The Quebec City Film Festival (FCVQ) opens Wednesday with a program that is more political and committed than ever. In keeping with this “citizen” shift undertaken by the general director, Hugo Latulippe, and the director of programming, Helen Faradji, the documentary I Shall Not Hatepresented as a Canadian premiere, promises to make an impression in this year of war in the Middle East.
The film traces the journey of Dr Izzeldin Abuelaish, a Gazan doctor who worked in Israel. He takes his name from the autobiographical story he published in 2011 (I will not hateRobert Laffont), international bestseller and translated into around twenty languages.
A three-time Nobel Peace Prize nominee, Abuelaish was born in a refugee camp in the Gaza Strip and now lives in Toronto. Trained at the University of London and Harvard, he is the first Palestinian doctor to be appointed to an Israeli hospital and to have treated both Palestinian and Israeli children.
A long-time peace activist and critic of both the Palestinian and Israeli governments, Dr.r Abuelaish lost three of his daughters and a niece in an Israeli bombing of his home during the 2008-09 Gaza war, days after he denounced such strikes in the media. But the Netanyahu government, sued by the Dr Abuelaish has consistently denied any causal link between his media appearances and the attack on his home, citing security concerns that experts have deemed misleading.
Distress Live
It is also thanks to his media appearances that Izzeldin Abuelaish has acquired international notoriety. In what turns out to be the most powerful scene in the documentary, we see one of the most chilling television moments ever recorded: immediately after his house is bombed, the Dr Abuelaish calls a journalist friend who is doing a live newscast on TV. The journalist interrupts him to have the doctor on the phone. His distress is so great that it sends shockwaves through Israel, prompting the Jewish state to declare a ceasefire the day after.
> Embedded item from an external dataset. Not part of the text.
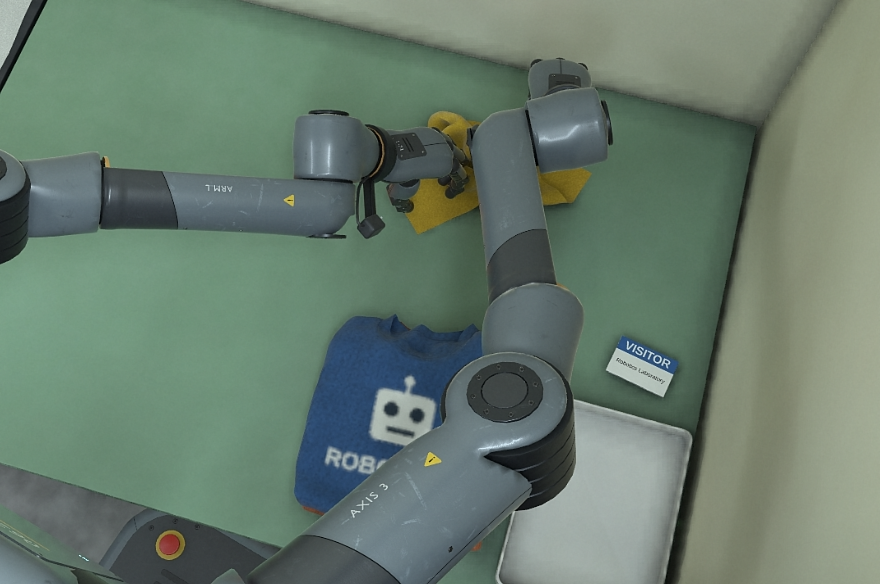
“There was a great sincerity and a deep sense of helplessness in his testimony that instantly moved me,” says Tal Barda, the American-Israeli director of the documentary. “It was through that television segment that I first became aware of him, but it wasn’t until years later, as he was working through his legal battles against the Israeli state, that I decided to make a film about him,” she continues. “His story is so inspiring that I couldn’t believe it hadn’t been brought to the screen before.”
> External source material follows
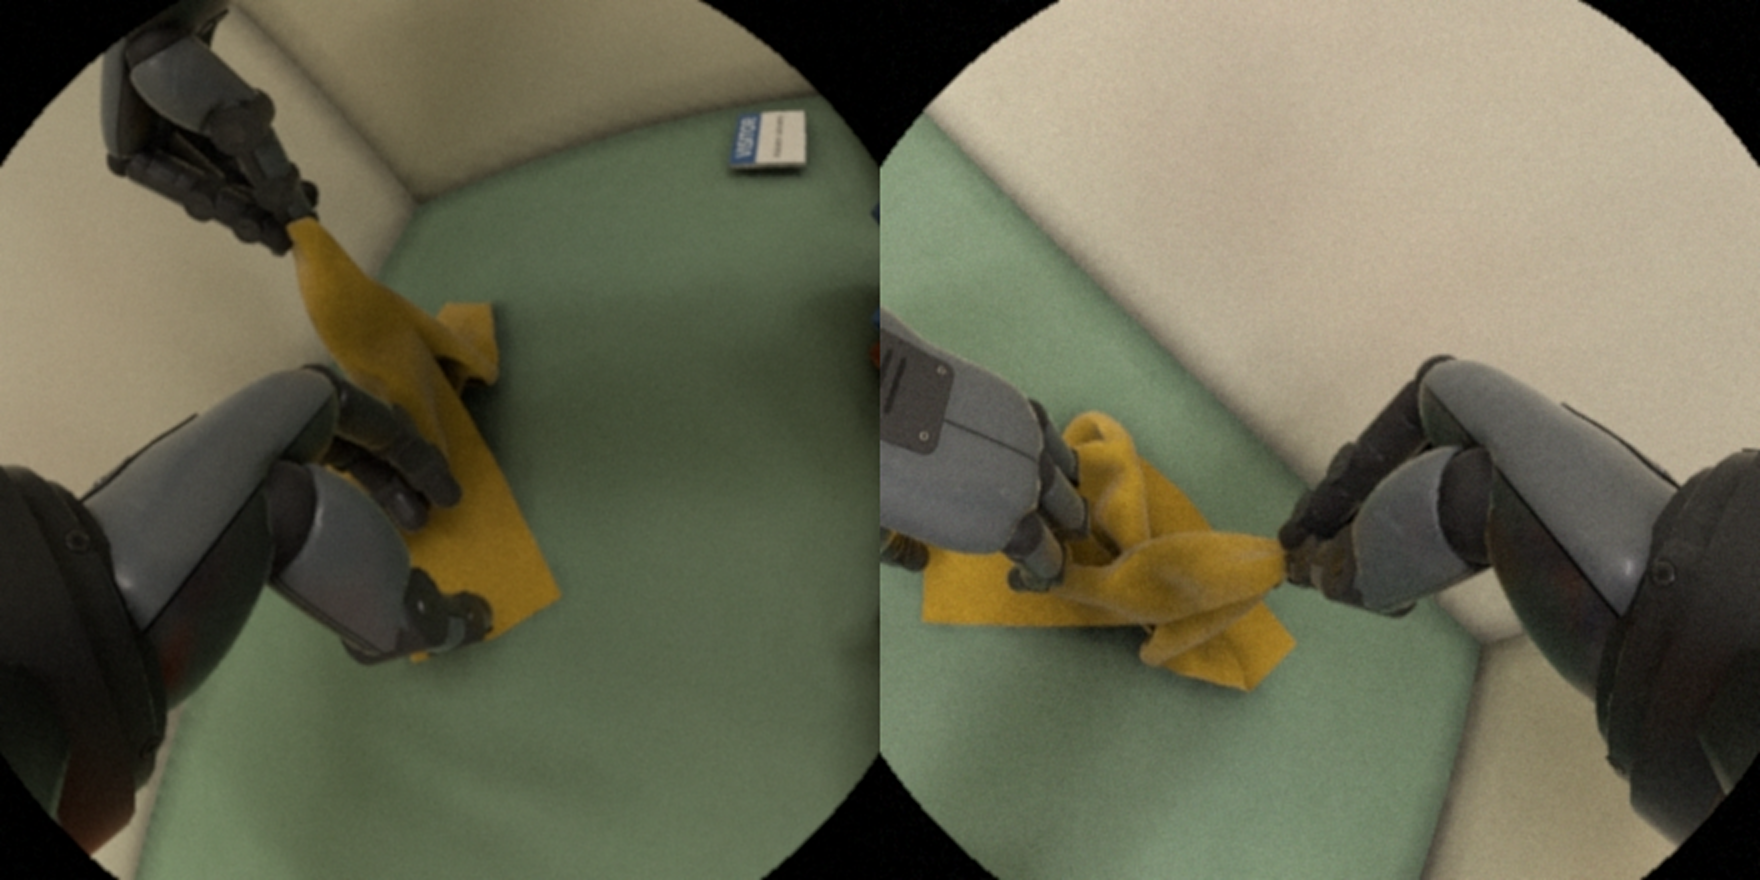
The undertaking was not easy, however, the filmmaker admits: “At first, I had a lot of trouble gaining his trust. It was only after long discussions that he agreed to film the testimonies of his family members. Several of them recounted their memories of the bombing of their house for the first time in front of a camera.”
Tense context
The film crew visited the doctor in Toronto and then followed him to the Gaza Strip in 2021, during his final hearing against the Israeli military before the country’s Supreme Court.
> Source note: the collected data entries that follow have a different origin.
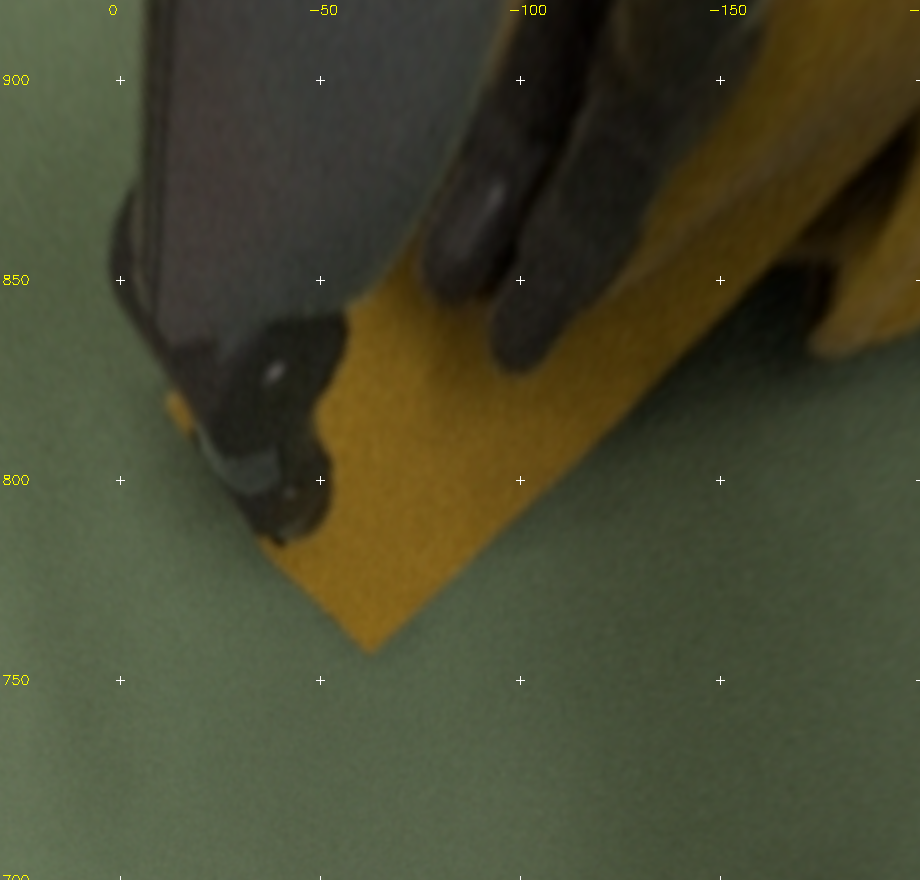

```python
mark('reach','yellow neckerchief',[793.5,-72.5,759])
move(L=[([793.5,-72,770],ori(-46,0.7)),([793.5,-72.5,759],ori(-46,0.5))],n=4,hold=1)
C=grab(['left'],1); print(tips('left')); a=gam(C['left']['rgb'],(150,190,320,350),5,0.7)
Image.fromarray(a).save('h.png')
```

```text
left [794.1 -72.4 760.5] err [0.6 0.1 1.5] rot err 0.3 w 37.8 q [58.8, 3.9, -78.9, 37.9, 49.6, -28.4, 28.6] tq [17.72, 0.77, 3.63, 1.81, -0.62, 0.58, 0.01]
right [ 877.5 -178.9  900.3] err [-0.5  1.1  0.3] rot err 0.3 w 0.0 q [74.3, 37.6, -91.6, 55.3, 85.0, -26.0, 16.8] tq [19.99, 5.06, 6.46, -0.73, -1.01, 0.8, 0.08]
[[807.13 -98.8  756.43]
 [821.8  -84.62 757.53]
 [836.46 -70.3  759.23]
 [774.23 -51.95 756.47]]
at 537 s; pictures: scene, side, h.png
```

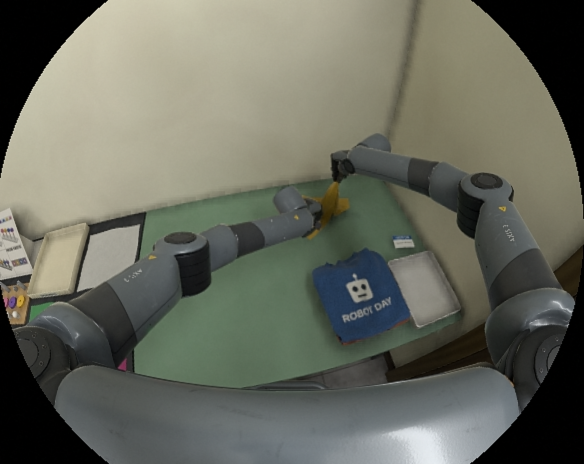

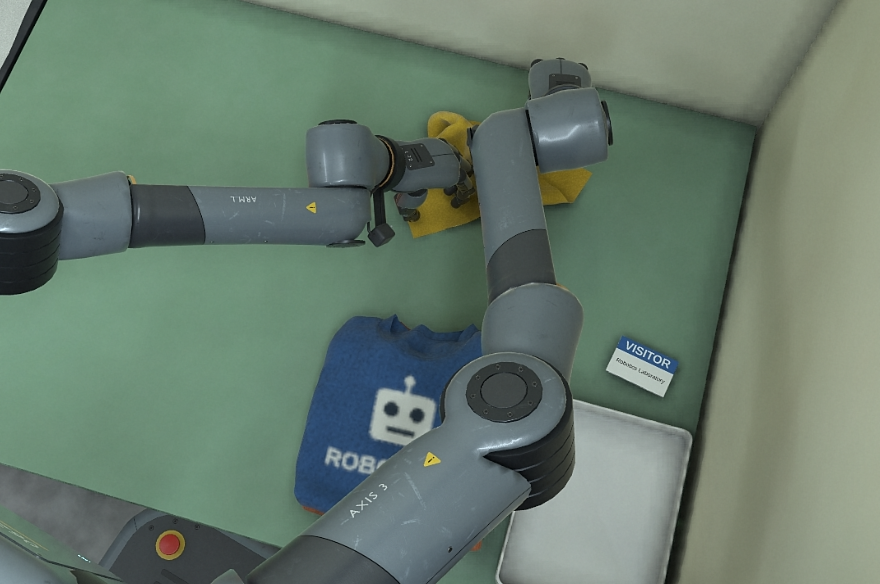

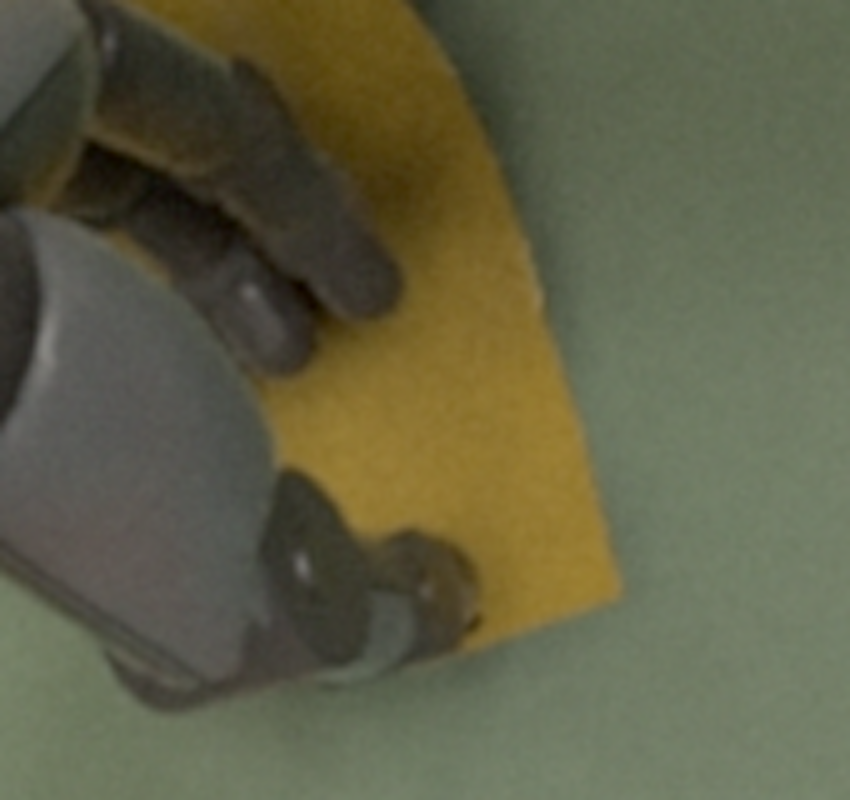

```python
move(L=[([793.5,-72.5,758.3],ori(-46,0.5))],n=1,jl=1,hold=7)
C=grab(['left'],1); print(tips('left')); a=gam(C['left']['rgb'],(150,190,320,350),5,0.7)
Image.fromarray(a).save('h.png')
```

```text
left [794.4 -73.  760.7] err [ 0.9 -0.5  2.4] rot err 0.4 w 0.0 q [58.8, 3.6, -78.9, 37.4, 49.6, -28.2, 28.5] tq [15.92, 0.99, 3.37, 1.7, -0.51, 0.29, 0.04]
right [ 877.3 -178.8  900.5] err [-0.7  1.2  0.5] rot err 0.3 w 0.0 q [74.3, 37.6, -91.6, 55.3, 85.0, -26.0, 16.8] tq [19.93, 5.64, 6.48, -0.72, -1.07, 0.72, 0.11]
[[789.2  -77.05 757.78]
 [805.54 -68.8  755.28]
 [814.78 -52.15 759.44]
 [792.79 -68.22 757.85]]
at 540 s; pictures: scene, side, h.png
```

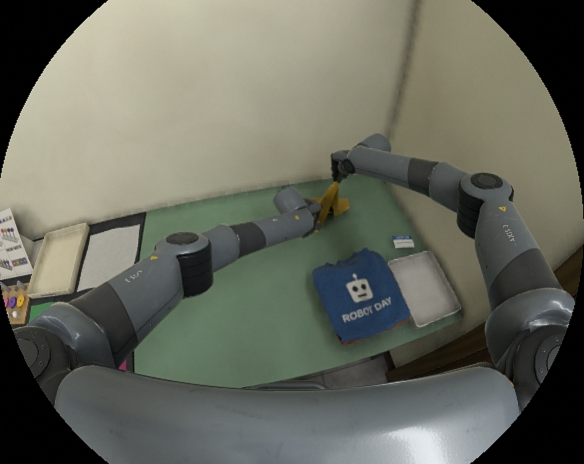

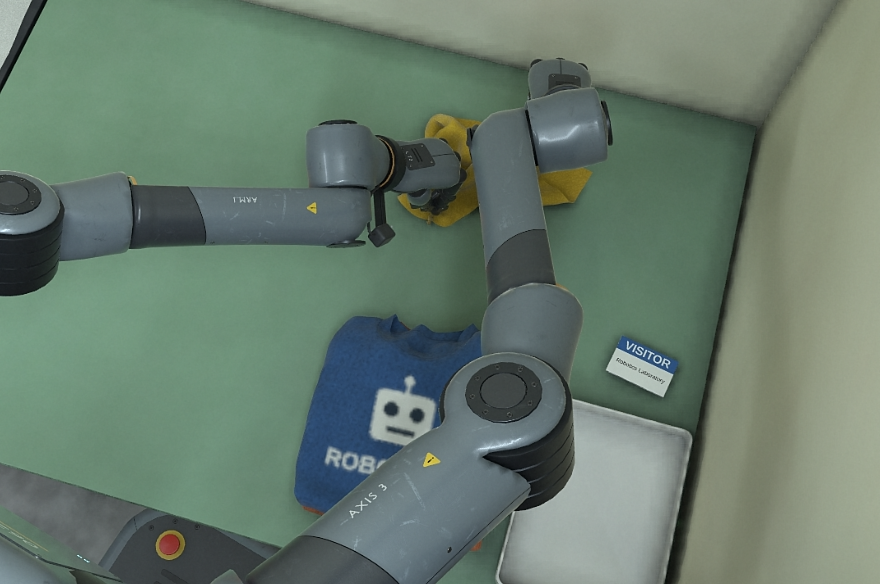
All of the footage was shot and edited before October 7, 2023, the outbreak of the current war between Israel and Hamas. However, Barda “felt compelled to add a sequence at the end to talk about it.” It reveals that in the first few weeks of the war alone, 22 members of D’s family were killed.r Abuelaish died in Israeli strikes.
“Of course, the doctor is more pessimistic today, but he continues to encourage a peace agreement between Israel and Palestine. It’s admirable,” says the director. Based in Tel Aviv, having lived in the United States and France, she says she supports the doctor’s calls for calm and does not necessarily defend an Israeli point of view: “I refused to be financed by the State of Israel or by Palestinian organizations. That’s why we opted for an international co-production model and we work with Quebec producers.”
In fact, Paul Cadieux and Maryse Rouillard, from Filmoption International, which is distributing the film, are co-producers alongside Frenchwoman Isabelle Gripon. Nearly a year after October 7, 2023, the context remains explosive for distributing such a feature film. On social networks, Internet users were particularly surprised by the humanist statement of the Dr Abuelaish, as the death toll in Gaza passed 40,000 last month.
Helen Faradji, programming director of the FCVQ, the first Canadian festival to present I Shall Not Hate After a premiere at the prestigious CPH: DOX in Copenhagen in March, he nevertheless defends his selection: “The film embodies our vision of cinema as a way of thinking about the major issues of our time.”
“Without taking a political position, he makes us aware of war through the eyes of the Dr Abuelaish, whose mission as a caregiver goes beyond conflicts and massacres. His story is exemplary.
Competition returns to the FCVQ
I Shall Not Hate (English version ofA long road to peace) will be presented Thursday at the FCVQ. The film will be released later in October, on a date yet to be confirmed.
Olivier Du Ruisseau is in Quebec at the invitation of the Quebec City Film Festival.